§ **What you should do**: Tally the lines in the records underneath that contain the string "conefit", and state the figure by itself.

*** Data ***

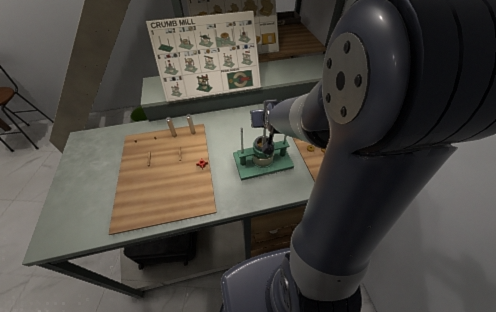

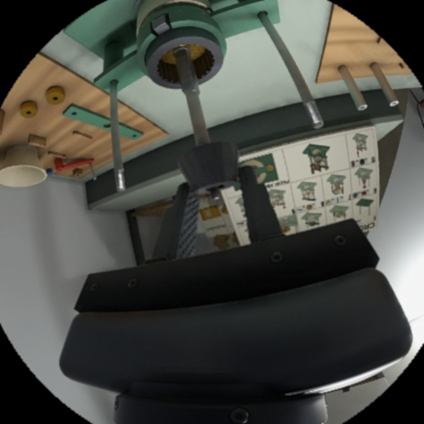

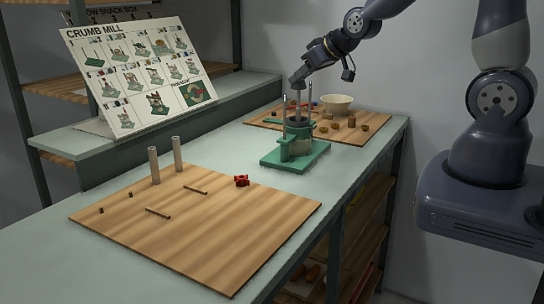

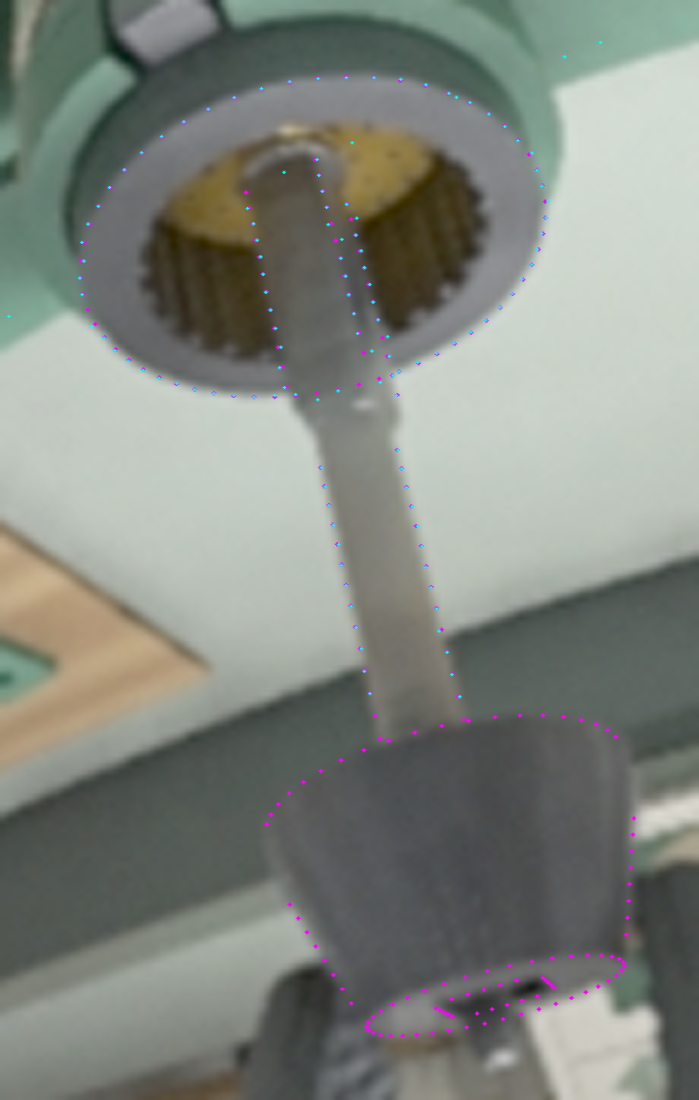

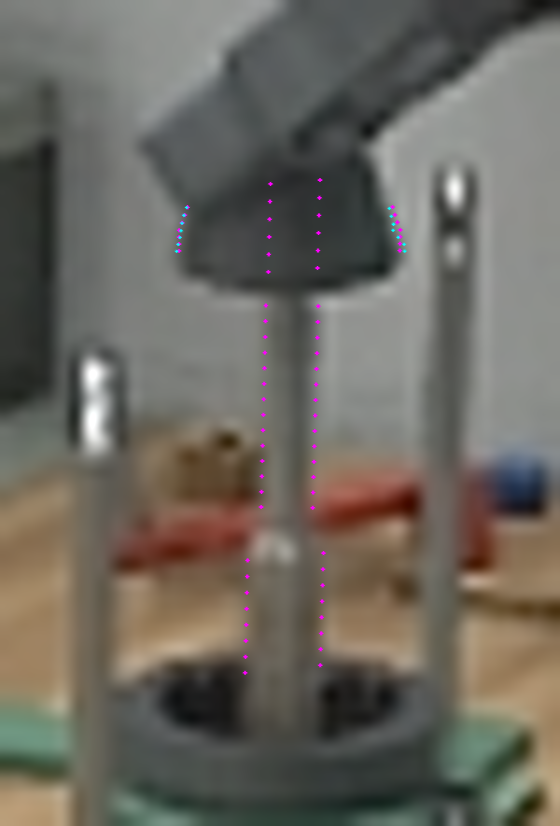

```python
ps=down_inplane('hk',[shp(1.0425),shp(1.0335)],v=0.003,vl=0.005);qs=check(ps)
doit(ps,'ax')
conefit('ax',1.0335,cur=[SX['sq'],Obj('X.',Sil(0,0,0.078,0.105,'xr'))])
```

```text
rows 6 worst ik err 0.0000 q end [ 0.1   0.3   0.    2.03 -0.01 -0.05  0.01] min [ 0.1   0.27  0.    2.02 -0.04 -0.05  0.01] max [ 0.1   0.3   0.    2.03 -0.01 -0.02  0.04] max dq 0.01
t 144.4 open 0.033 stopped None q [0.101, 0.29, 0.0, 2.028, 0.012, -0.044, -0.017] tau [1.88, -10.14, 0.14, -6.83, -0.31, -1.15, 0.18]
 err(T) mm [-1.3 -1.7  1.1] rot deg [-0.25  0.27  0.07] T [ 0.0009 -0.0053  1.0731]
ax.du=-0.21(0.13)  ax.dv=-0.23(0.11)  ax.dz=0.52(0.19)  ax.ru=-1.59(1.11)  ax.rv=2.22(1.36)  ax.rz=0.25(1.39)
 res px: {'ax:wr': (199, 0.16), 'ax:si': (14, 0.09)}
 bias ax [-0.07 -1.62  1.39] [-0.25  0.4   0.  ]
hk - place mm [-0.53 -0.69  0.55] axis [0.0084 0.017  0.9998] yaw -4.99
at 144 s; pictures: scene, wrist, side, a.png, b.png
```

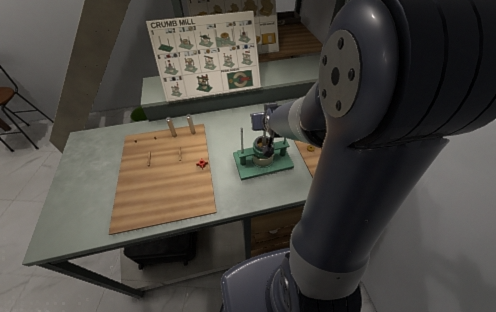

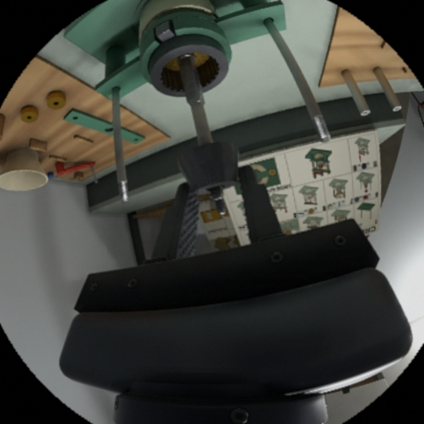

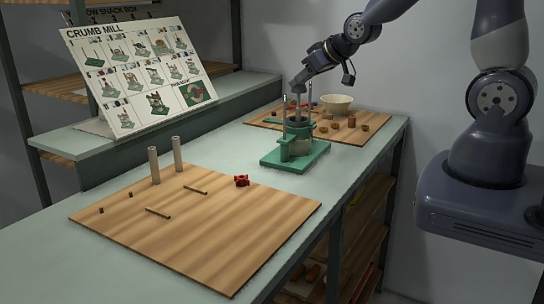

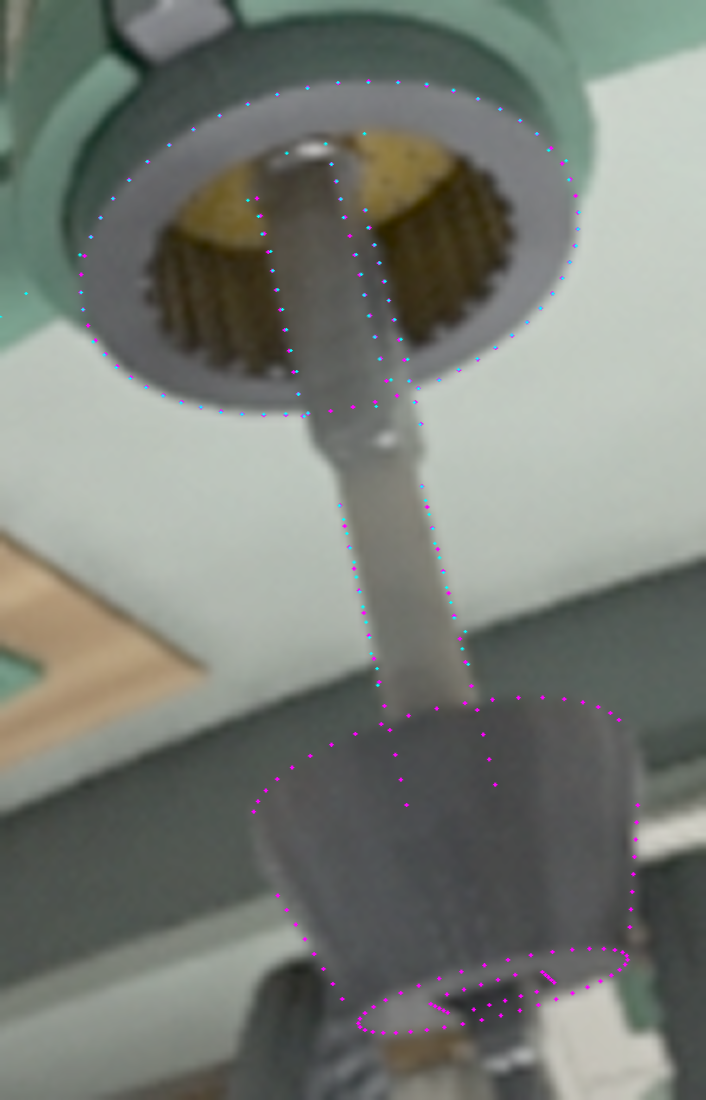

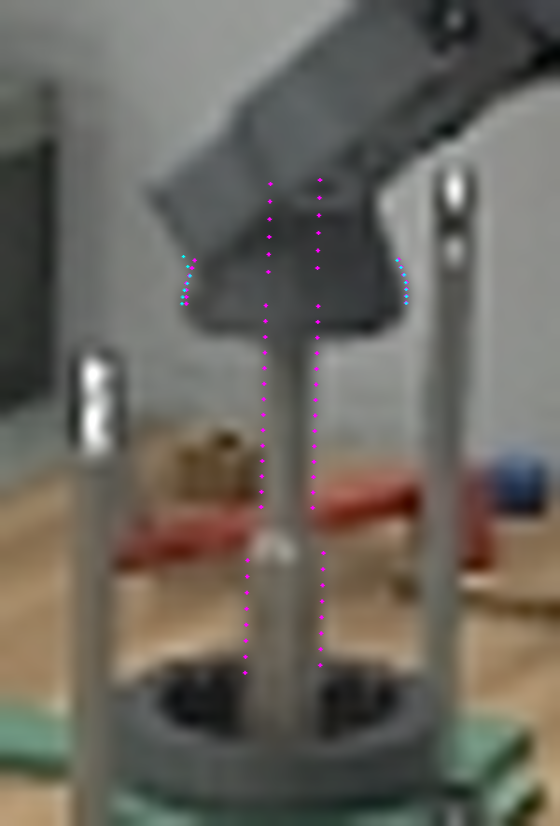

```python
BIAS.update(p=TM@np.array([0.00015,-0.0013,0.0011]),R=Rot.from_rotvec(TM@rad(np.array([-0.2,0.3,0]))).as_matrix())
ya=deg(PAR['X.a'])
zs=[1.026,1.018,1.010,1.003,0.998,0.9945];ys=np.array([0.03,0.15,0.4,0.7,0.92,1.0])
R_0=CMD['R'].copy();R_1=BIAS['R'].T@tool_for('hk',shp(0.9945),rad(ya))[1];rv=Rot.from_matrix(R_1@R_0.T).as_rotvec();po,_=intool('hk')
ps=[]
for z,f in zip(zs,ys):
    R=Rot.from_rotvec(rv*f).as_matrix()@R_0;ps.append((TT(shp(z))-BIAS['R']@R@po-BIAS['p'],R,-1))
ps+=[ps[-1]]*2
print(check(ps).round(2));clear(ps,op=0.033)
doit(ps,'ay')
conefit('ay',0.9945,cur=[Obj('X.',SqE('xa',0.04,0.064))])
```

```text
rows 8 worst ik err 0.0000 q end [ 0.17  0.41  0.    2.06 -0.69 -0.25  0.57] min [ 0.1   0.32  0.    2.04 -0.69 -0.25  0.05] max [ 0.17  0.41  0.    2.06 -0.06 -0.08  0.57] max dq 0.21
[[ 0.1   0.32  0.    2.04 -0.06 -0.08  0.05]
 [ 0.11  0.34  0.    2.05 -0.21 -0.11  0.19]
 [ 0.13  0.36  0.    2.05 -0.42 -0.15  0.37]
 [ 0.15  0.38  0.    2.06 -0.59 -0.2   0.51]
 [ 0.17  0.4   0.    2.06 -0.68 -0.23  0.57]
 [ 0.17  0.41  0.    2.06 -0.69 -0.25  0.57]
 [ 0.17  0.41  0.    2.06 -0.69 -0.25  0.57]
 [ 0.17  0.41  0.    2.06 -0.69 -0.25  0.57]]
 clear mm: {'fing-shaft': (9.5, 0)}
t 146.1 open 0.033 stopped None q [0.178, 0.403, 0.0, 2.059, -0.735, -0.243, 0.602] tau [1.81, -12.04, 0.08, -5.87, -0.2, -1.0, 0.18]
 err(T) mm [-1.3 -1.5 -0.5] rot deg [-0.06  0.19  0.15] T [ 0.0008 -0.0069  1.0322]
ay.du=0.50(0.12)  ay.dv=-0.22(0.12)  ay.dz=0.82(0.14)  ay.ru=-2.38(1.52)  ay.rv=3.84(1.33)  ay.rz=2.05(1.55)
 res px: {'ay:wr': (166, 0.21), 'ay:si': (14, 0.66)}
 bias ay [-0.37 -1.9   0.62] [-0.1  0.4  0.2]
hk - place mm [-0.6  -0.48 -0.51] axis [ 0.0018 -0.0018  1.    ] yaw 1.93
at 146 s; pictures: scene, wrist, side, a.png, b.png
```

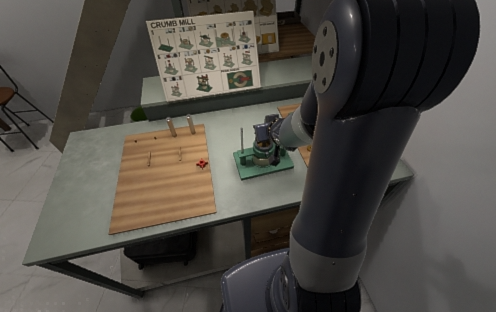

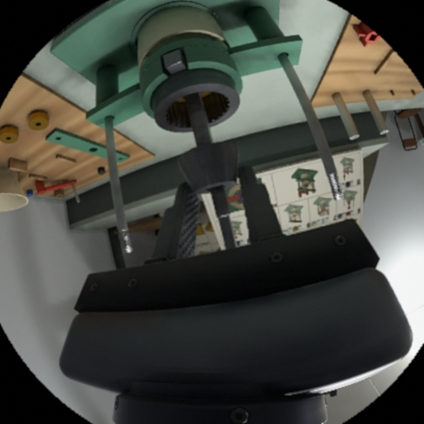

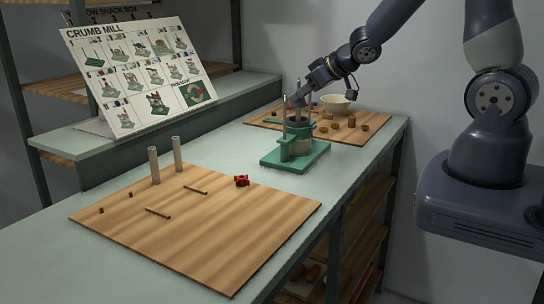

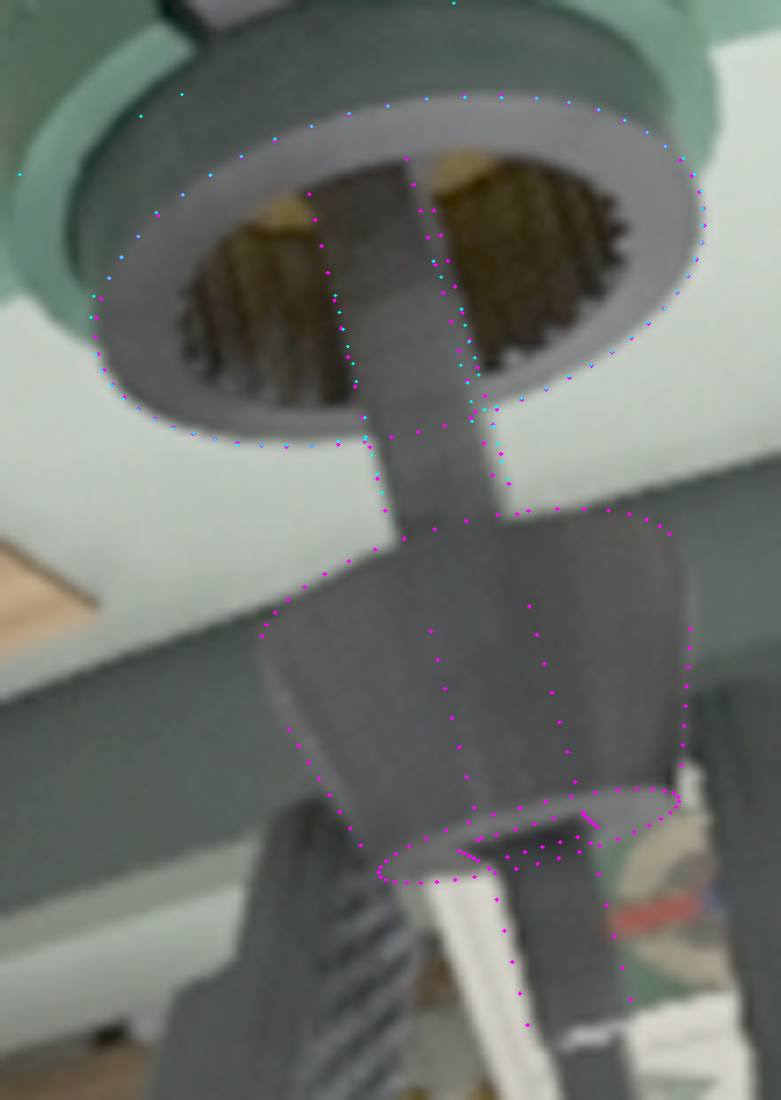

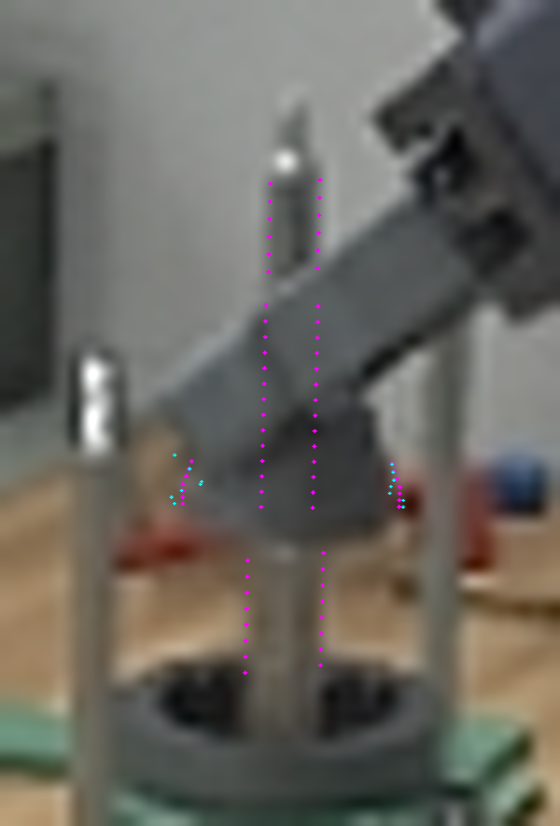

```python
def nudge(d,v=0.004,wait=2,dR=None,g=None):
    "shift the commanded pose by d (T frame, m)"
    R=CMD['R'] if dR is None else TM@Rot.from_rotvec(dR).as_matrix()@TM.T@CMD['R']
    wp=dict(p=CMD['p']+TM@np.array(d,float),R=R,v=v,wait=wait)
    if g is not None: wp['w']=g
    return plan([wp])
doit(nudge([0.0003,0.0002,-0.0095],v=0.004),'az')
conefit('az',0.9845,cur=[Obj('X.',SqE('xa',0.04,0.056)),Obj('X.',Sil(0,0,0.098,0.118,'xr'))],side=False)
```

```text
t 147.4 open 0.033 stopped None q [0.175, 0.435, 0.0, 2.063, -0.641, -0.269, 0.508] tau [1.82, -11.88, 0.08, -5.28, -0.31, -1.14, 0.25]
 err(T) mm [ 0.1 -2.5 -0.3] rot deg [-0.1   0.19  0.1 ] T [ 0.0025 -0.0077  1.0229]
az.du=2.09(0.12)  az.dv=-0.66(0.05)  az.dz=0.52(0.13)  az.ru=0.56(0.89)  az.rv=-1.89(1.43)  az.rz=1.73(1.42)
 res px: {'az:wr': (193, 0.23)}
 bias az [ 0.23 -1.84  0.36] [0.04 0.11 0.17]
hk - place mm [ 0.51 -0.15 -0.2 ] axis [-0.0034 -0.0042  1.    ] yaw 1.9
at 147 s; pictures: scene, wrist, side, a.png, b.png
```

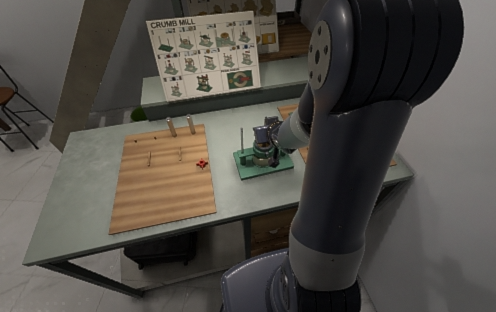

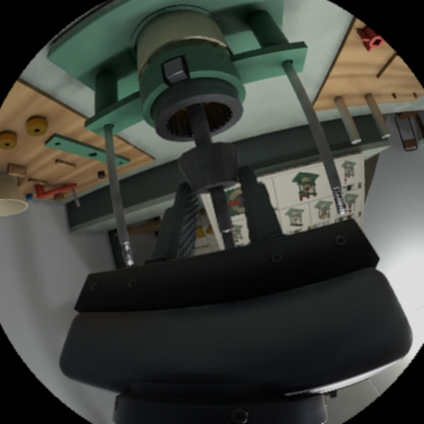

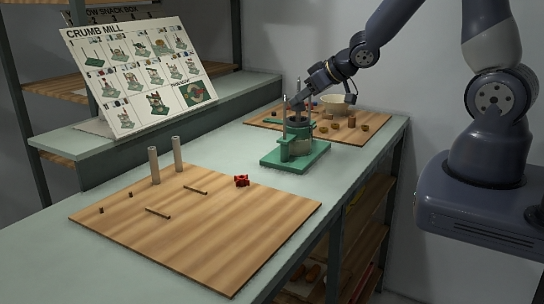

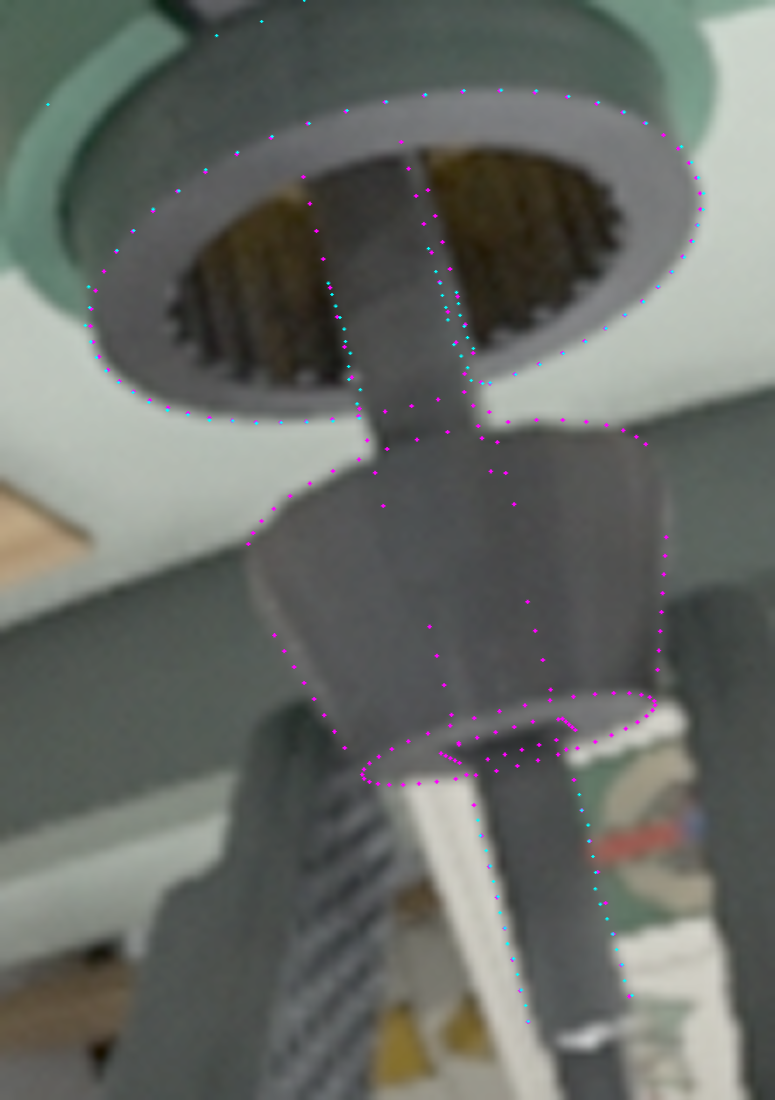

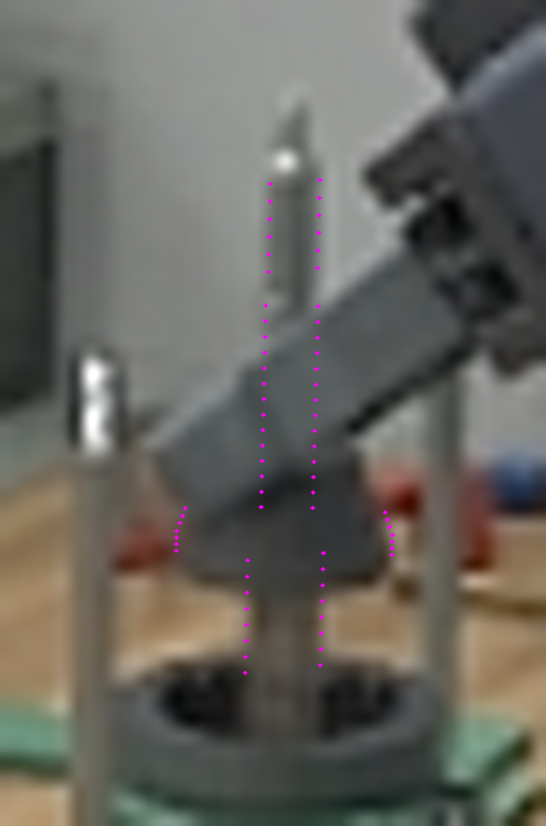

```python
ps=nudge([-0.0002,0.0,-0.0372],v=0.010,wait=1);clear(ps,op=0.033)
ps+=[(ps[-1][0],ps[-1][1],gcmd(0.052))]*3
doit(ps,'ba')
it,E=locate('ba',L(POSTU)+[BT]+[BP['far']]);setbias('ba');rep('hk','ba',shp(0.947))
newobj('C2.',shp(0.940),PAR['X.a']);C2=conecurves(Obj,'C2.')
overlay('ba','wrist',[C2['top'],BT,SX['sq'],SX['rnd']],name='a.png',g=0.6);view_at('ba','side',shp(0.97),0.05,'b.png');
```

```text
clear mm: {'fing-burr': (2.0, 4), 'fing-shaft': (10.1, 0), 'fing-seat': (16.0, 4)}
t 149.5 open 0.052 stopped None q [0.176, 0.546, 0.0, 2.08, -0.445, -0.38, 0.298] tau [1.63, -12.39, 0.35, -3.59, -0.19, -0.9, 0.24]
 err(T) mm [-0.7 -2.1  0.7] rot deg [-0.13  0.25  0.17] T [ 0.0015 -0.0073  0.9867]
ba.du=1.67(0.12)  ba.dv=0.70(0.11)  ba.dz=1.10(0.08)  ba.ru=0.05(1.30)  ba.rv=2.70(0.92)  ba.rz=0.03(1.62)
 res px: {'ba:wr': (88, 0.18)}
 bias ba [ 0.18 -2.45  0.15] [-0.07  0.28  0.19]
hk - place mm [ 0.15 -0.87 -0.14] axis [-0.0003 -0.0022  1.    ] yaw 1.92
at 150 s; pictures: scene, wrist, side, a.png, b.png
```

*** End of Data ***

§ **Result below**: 3